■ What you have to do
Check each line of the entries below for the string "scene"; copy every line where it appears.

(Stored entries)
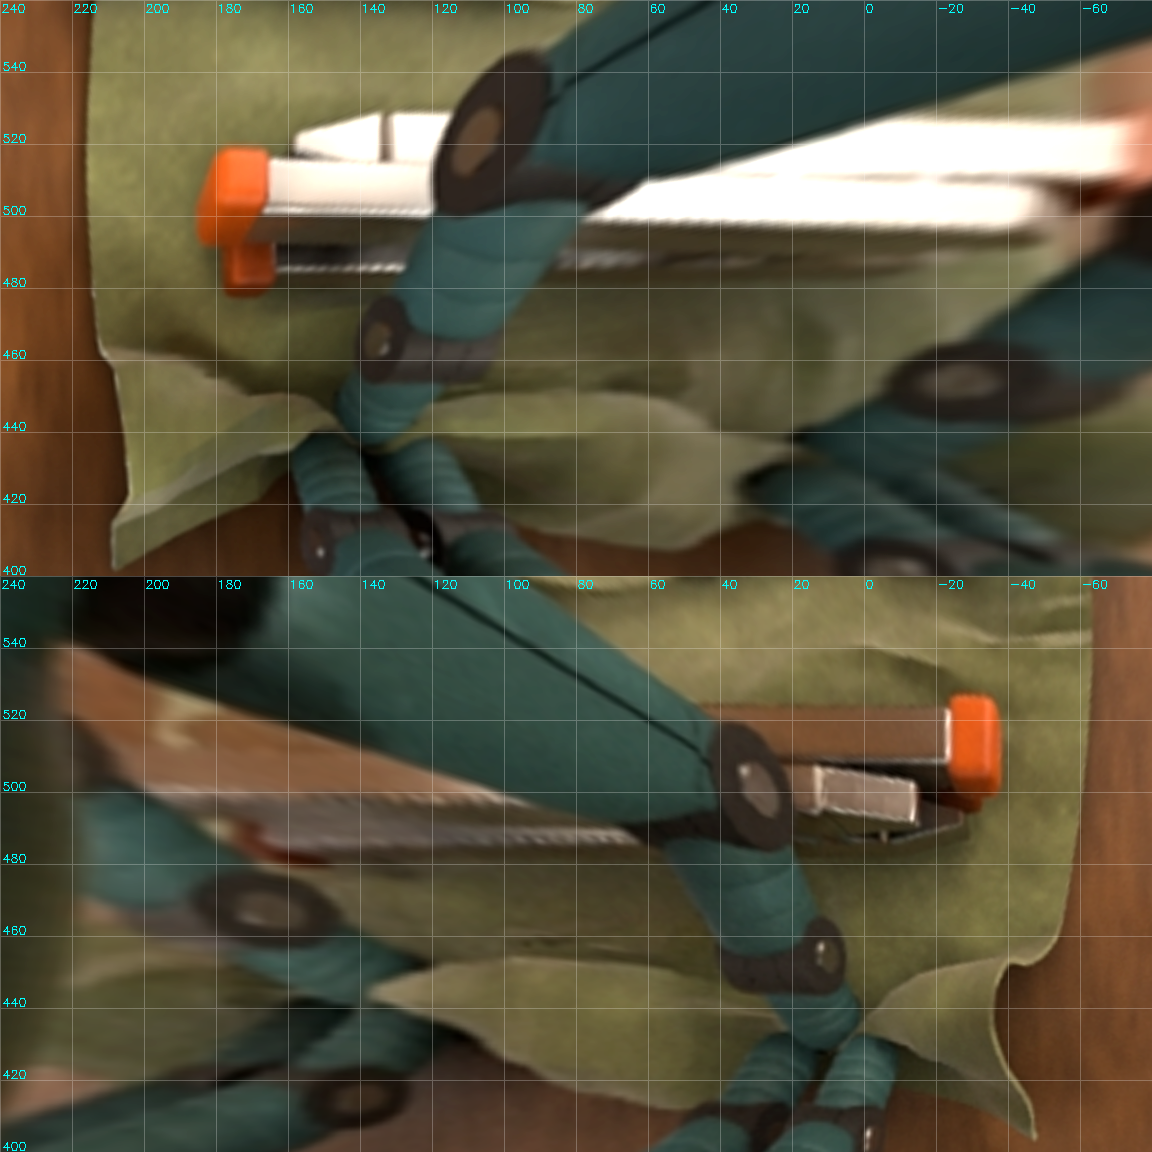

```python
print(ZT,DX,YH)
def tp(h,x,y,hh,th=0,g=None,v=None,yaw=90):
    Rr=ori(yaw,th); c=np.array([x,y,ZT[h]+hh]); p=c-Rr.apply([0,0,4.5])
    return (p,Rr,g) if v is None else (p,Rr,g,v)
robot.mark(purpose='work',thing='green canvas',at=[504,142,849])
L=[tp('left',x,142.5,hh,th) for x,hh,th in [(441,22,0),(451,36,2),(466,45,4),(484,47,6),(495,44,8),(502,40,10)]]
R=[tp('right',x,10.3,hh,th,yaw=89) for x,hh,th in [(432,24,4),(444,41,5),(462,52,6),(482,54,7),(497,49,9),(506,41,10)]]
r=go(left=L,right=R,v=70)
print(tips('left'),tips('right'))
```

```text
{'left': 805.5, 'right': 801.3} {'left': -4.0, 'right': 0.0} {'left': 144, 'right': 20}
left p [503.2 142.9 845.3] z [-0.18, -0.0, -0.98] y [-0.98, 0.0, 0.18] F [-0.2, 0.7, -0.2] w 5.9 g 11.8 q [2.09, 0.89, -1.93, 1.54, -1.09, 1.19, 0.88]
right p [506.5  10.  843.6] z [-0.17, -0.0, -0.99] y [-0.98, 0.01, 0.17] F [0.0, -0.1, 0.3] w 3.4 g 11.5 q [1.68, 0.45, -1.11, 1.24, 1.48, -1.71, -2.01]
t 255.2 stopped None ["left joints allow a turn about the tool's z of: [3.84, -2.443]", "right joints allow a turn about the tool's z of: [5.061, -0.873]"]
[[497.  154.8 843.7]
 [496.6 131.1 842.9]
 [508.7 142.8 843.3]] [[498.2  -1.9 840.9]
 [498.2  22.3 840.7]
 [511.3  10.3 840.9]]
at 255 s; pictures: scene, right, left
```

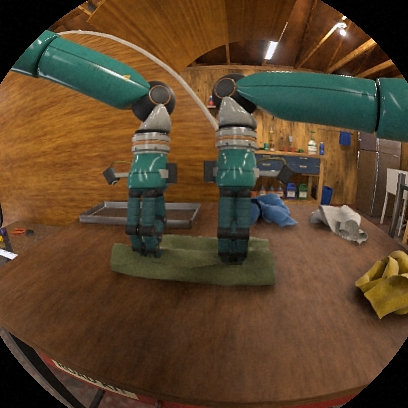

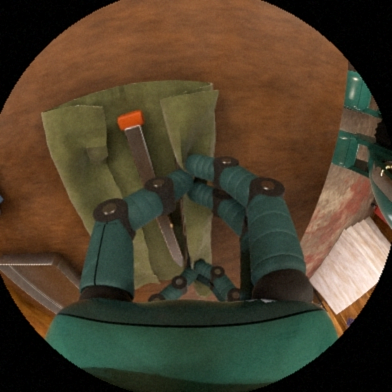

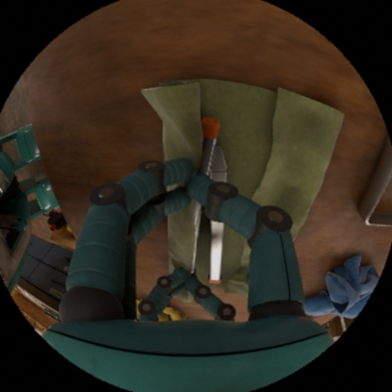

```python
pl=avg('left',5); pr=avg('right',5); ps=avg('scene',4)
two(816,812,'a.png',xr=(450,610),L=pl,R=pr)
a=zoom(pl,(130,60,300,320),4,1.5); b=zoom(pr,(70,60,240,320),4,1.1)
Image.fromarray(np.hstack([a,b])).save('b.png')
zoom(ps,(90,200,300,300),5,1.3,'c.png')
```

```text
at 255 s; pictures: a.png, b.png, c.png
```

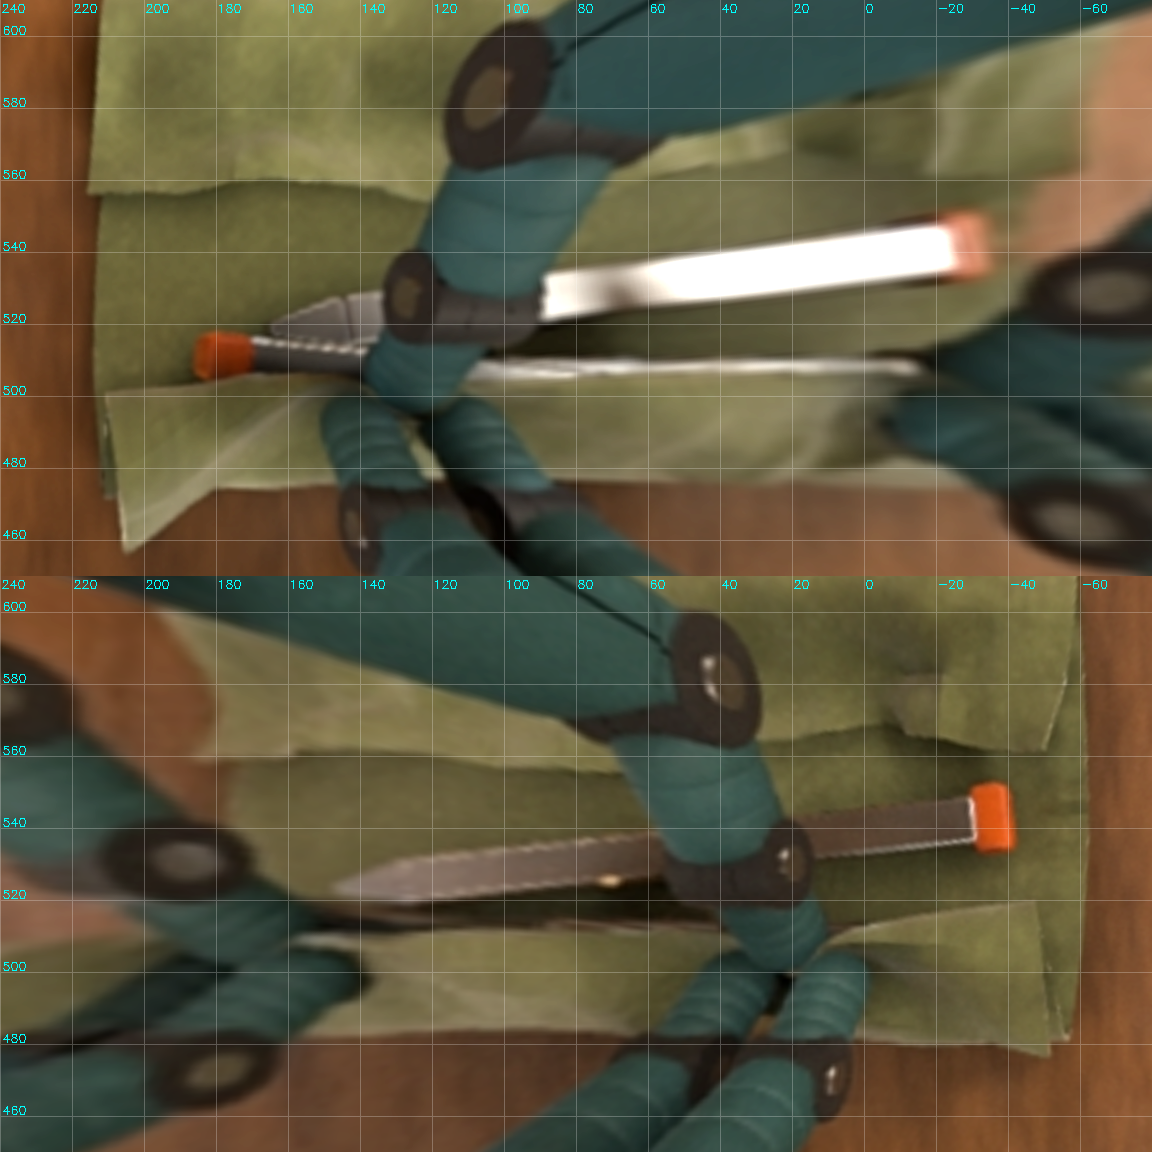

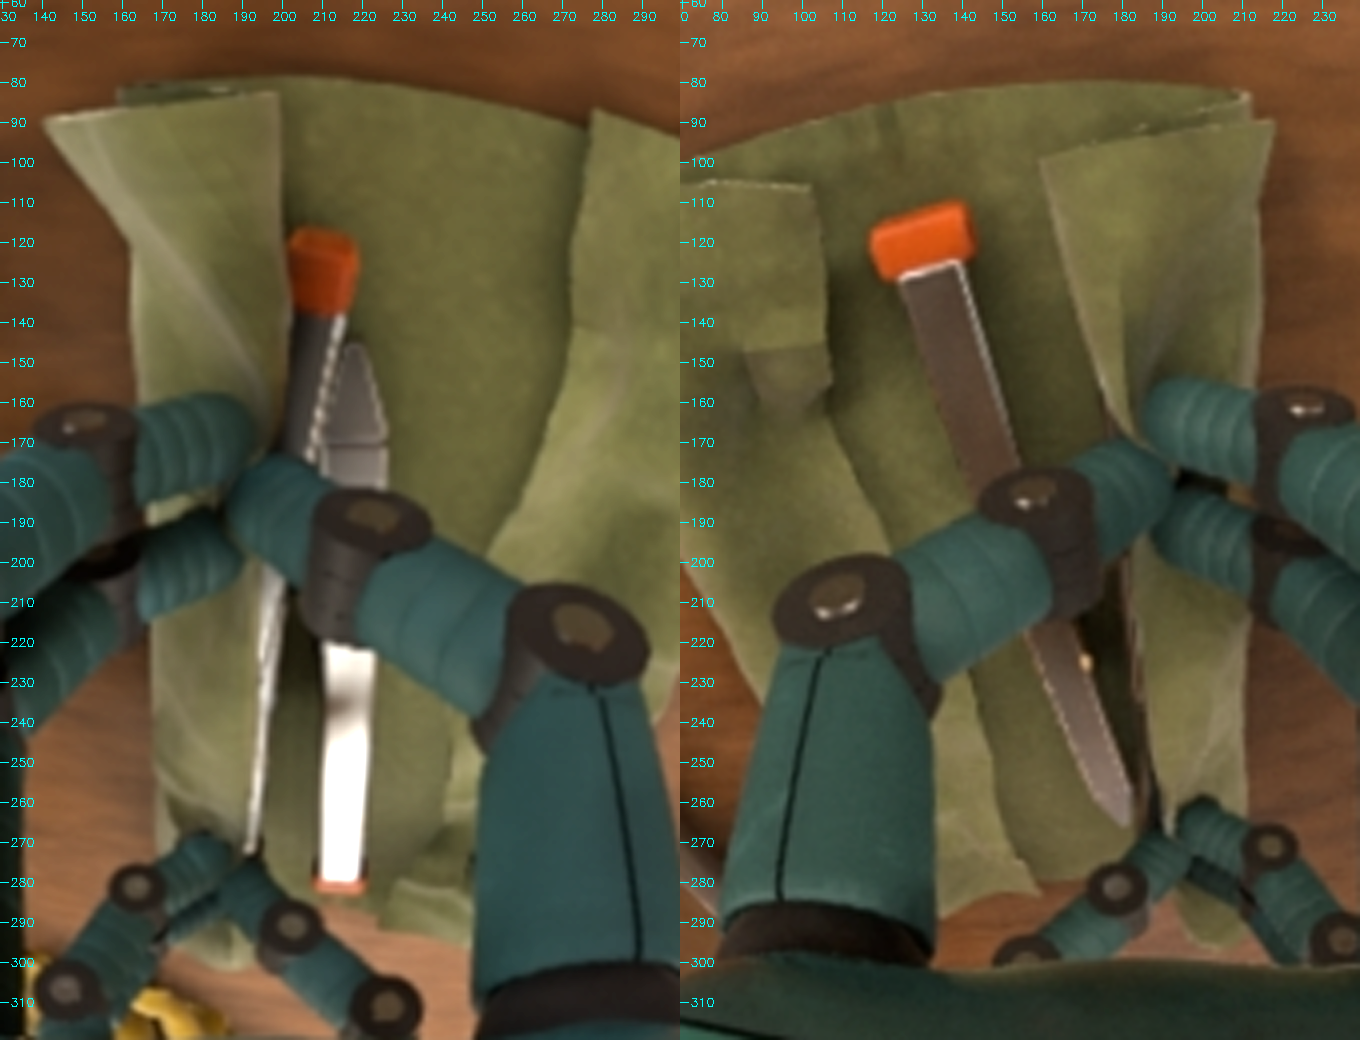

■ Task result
at 255 s; pictures: scene, right, left
pl=avg('left',5); pr=avg('right',5); ps=avg('scene',4)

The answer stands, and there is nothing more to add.